My little wink is a reminder of the bag, the rash, and it caused another dimple in my now very lumpy belly.
In January of 2011, I went to get my first fitting for my wedding dress. I put the dress on and sobbed. From all of the trauma of surgery and from being unable to eat normally for so long, I had actually lost weight in the last nine months. But it didn’t matter. All I saw was the lumps under what had been perfectly flat lace when I bought the dress.
The seamstress was flummoxed. She fluttered around me making measurements and assuring me that she could take the dress out so that you couldn’t see the lumps.
But the whole point of the dress was that I had felt comfortable in my body. The surgery had taken that away from me. It wasn’t just the marks themselves and my vanity, it was also the trauma of almost dying because of the malfunctions of my own body.
I did finally get somewhat used to my new belly, Winking Anchor and all, and I lived with it grudgingly for a good eight years.

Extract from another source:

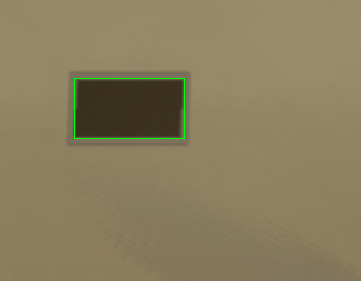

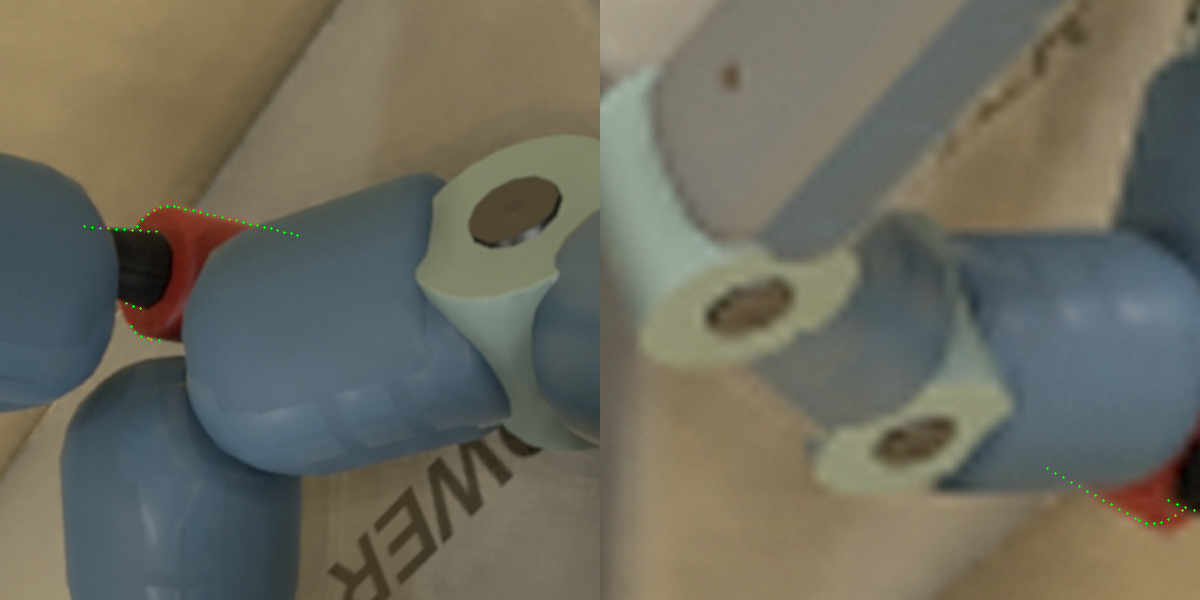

But then the Crohn’s disease reared its ugly head again. Another stay in the hospital. Another dose of steroids, but this time no surgery and a longer set of steroids. By this time, the toll of multiple chronic illnesses was already breaking down my mental processes, so I messed up my steroid dose at home and had to start the whole course over again. I was older now and my body couldn’t recover from the weight gain. And my other systems were beginning to fail, so exercise was too difficult to continue. I gained forty pounds and didn’t recognize my face in the mirror.
Which brings me to today. I’m still trying to kick that forty pounds. But at least I can exercise now, and I’m starting to feel better day by day. The problem is, when I look at my belly in the mirror, I still see all of my body issues. My image issues as well as my medical issues. My belly is the root cause of all my trouble.
It’s hard to love trouble, but I’m trying. I’m trying to love my body again.